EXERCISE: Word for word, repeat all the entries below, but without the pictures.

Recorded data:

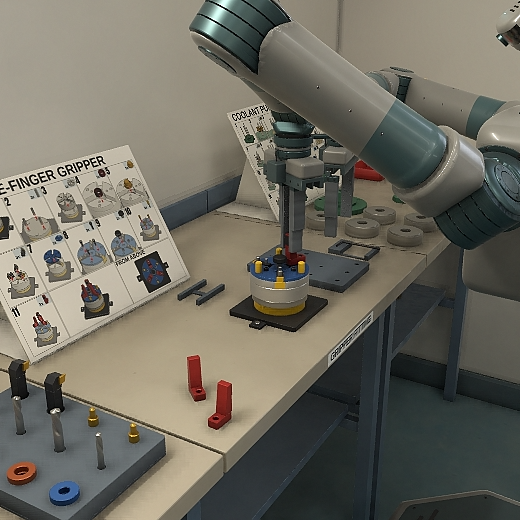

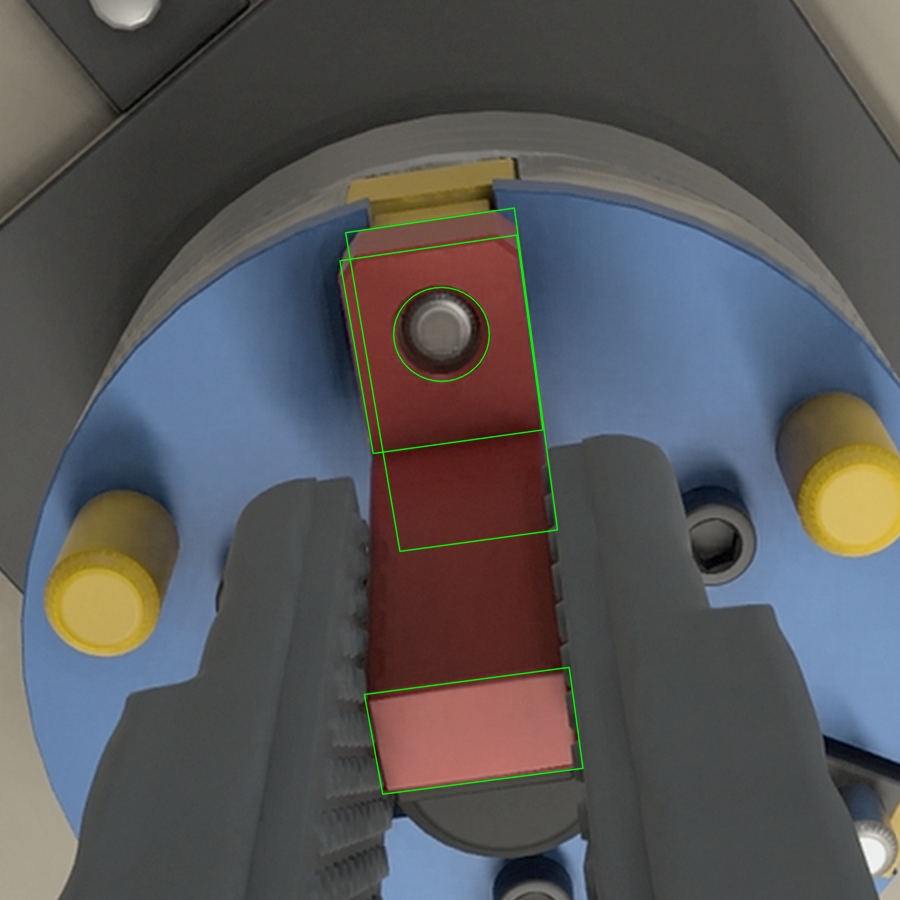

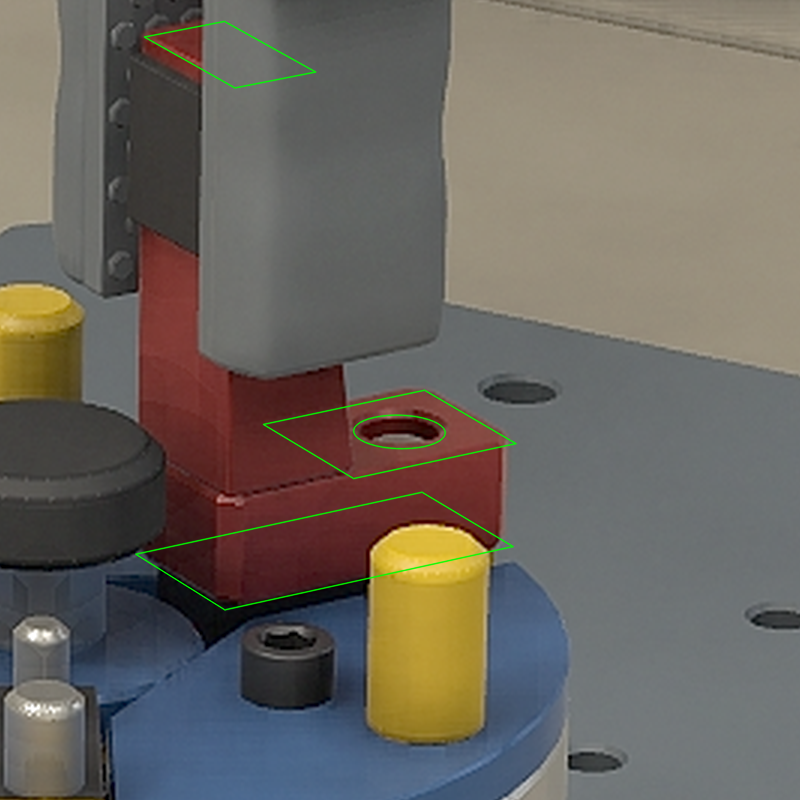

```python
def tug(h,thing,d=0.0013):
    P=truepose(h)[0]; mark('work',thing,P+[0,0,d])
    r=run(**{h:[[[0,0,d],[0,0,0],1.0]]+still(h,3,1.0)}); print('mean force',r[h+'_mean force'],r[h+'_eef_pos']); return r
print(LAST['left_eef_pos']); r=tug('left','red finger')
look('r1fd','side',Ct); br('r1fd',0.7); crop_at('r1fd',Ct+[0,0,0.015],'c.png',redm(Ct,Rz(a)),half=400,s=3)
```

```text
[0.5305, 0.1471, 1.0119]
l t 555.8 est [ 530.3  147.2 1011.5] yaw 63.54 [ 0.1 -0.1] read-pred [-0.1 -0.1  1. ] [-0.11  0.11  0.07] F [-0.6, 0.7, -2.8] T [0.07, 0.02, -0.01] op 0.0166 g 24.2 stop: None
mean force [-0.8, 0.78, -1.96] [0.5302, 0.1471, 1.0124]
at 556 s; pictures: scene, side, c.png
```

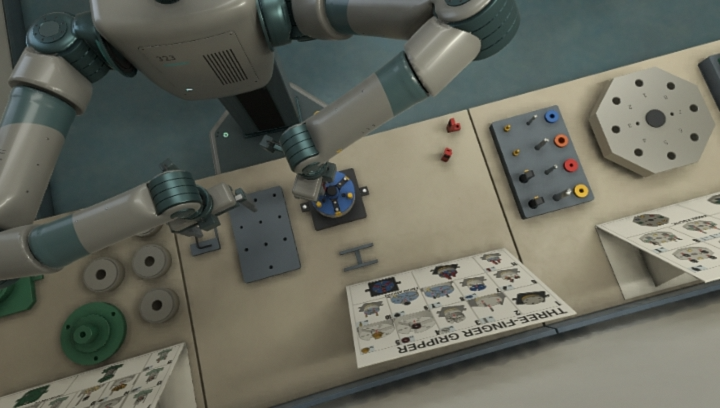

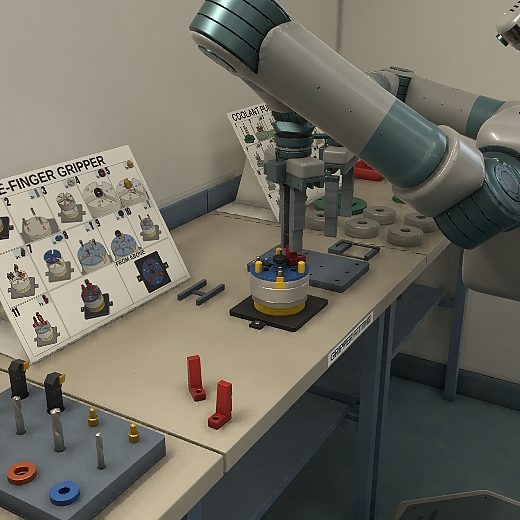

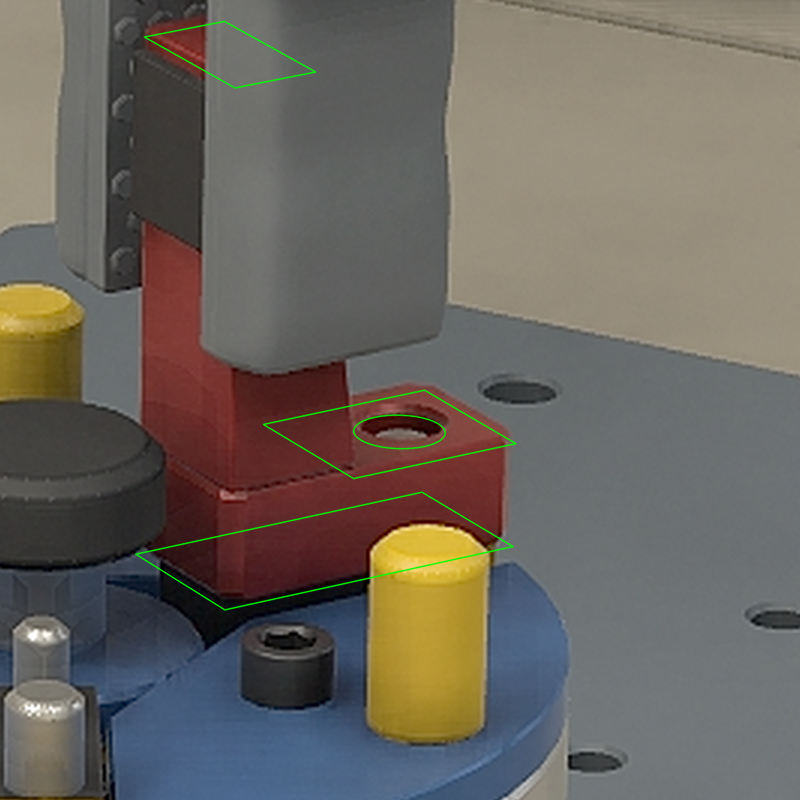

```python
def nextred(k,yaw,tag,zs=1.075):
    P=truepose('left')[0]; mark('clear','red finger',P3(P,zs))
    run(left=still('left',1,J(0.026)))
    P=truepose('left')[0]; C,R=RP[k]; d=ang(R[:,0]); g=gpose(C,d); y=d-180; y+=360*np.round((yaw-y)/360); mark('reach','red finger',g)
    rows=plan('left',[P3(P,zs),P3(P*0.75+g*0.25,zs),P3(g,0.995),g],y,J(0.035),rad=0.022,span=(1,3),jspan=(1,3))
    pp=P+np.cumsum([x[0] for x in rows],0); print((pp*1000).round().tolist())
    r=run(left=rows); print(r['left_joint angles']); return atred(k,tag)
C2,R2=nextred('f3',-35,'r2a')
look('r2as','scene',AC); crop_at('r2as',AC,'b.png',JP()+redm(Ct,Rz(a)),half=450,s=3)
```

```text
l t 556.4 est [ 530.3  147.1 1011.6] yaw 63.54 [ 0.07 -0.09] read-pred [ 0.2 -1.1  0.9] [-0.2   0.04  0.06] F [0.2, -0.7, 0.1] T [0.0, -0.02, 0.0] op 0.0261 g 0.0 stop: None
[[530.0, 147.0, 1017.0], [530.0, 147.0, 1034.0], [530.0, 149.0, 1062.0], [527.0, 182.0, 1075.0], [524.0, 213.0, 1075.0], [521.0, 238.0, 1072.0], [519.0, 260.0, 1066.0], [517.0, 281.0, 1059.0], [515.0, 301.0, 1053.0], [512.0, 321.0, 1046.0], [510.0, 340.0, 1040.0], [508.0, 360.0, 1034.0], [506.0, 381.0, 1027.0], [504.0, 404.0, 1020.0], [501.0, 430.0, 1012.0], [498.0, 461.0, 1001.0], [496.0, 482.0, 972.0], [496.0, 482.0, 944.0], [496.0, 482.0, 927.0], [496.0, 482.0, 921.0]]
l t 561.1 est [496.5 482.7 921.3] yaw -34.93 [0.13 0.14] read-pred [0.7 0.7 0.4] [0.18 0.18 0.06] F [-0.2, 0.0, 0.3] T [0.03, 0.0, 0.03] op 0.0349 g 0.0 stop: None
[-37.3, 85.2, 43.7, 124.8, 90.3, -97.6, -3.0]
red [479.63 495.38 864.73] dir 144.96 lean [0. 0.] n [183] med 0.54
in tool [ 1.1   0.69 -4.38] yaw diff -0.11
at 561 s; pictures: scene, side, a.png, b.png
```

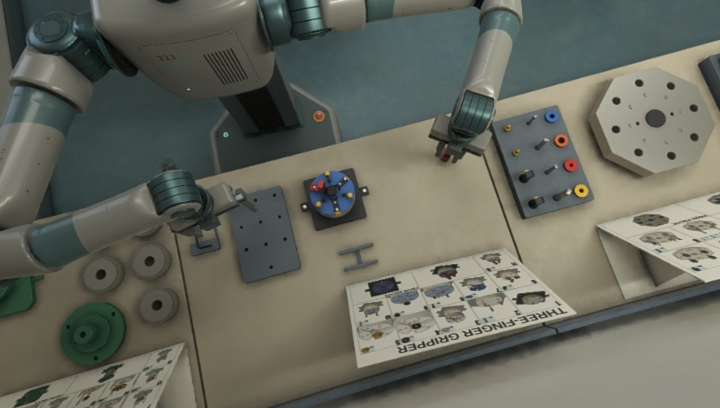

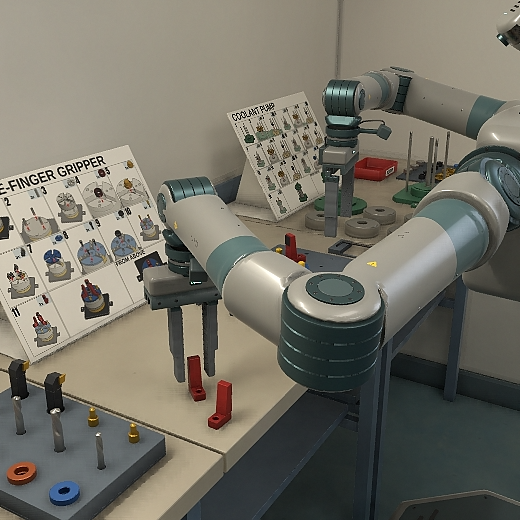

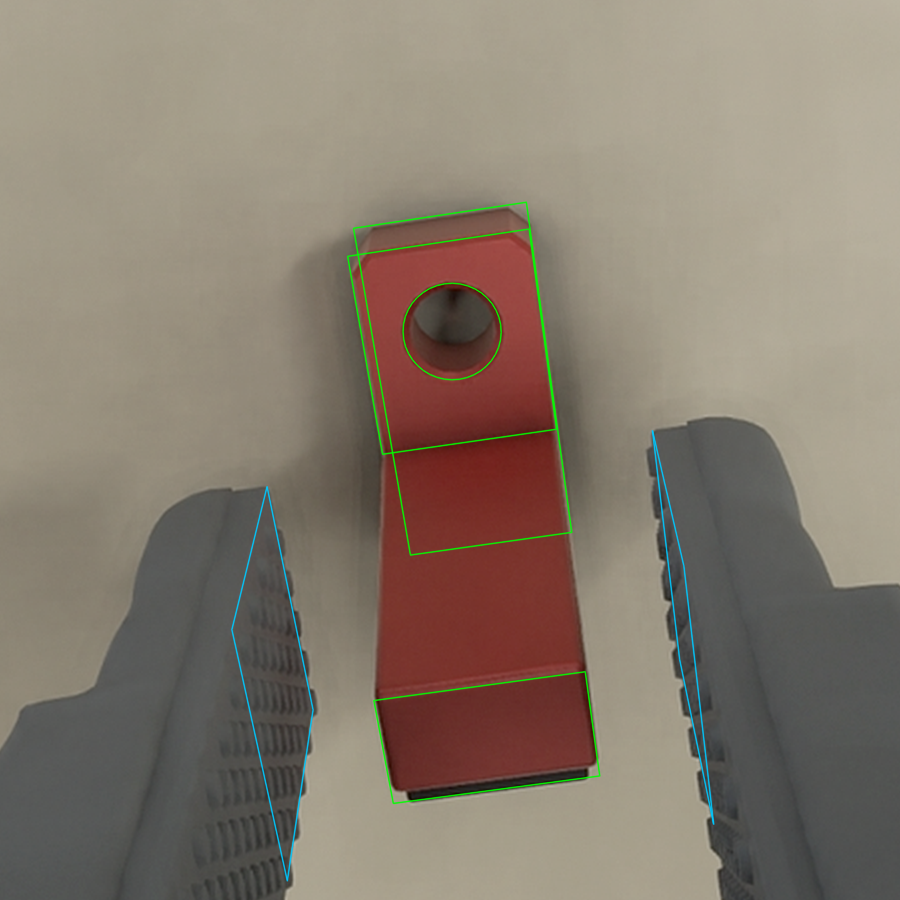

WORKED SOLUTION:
```python
def tug(h,thing,d=0.0013):
    P=truepose(h)[0]; mark('work',thing,P+[0,0,d])
    r=run(**{h:[[[0,0,d],[0,0,0],1.0]]+still(h,3,1.0)}); print('mean force',r[h+'_mean force'],r[h+'_eef_pos']); return r
print(LAST['left_eef_pos']); r=tug('left','red finger')
look('r1fd','side',Ct); br('r1fd',0.7); crop_at('r1fd',Ct+[0,0,0.015],'c.png',redm(Ct,Rz(a)),half=400,s=3)
```

```text
[0.5305, 0.1471, 1.0119]
l t 555.8 est [ 530.3  147.2 1011.5] yaw 63.54 [ 0.1 -0.1] read-pred [-0.1 -0.1  1. ] [-0.11  0.11  0.07] F [-0.6, 0.7, -2.8] T [0.07, 0.02, -0.01] op 0.0166 g 24.2 stop: None
mean force [-0.8, 0.78, -1.96] [0.5302, 0.1471, 1.0124]
at 556 s; pictures: scene, side, c.png
```




```python
def nextred(k,yaw,tag,zs=1.075):
    P=truepose('left')[0]; mark('clear','red finger',P3(P,zs))
    run(left=still('left',1,J(0.026)))
    P=truepose('left')[0]; C,R=RP[k]; d=ang(R[:,0]); g=gpose(C,d); y=d-180; y+=360*np.round((yaw-y)/360); mark('reach','red finger',g)
    rows=plan('left',[P3(P,zs),P3(P*0.75+g*0.25,zs),P3(g,0.995),g],y,J(0.035),rad=0.022,span=(1,3),jspan=(1,3))
    pp=P+np.cumsum([x[0] for x in rows],0); print((pp*1000).round().tolist())
    r=run(left=rows); print(r['left_joint angles']); return atred(k,tag)
C2,R2=nextred('f3',-35,'r2a')
look('r2as','scene',AC); crop_at('r2as',AC,'b.png',JP()+redm(Ct,Rz(a)),half=450,s=3)
```

```text
l t 556.4 est [ 530.3  147.1 1011.6] yaw 63.54 [ 0.07 -0.09] read-pred [ 0.2 -1.1  0.9] [-0.2   0.04  0.06] F [0.2, -0.7, 0.1] T [0.0, -0.02, 0.0] op 0.0261 g 0.0 stop: None
[[530.0, 147.0, 1017.0], [530.0, 147.0, 1034.0], [530.0, 149.0, 1062.0], [527.0, 182.0, 1075.0], [524.0, 213.0, 1075.0], [521.0, 238.0, 1072.0], [519.0, 260.0, 1066.0], [517.0, 281.0, 1059.0], [515.0, 301.0, 1053.0], [512.0, 321.0, 1046.0], [510.0, 340.0, 1040.0], [508.0, 360.0, 1034.0], [506.0, 381.0, 1027.0], [504.0, 404.0, 1020.0], [501.0, 430.0, 1012.0], [498.0, 461.0, 1001.0], [496.0, 482.0, 972.0], [496.0, 482.0, 944.0], [496.0, 482.0, 927.0], [496.0, 482.0, 921.0]]
l t 561.1 est [496.5 482.7 921.3] yaw -34.93 [0.13 0.14] read-pred [0.7 0.7 0.4] [0.18 0.18 0.06] F [-0.2, 0.0, 0.3] T [0.03, 0.0, 0.03] op 0.0349 g 0.0 stop: None
[-37.3, 85.2, 43.7, 124.8, 90.3, -97.6, -3.0]
red [479.63 495.38 864.73] dir 144.96 lean [0. 0.] n [183] med 0.54
in tool [ 1.1   0.69 -4.38] yaw diff -0.11
at 561 s; pictures: scene, side, a.png, b.png
```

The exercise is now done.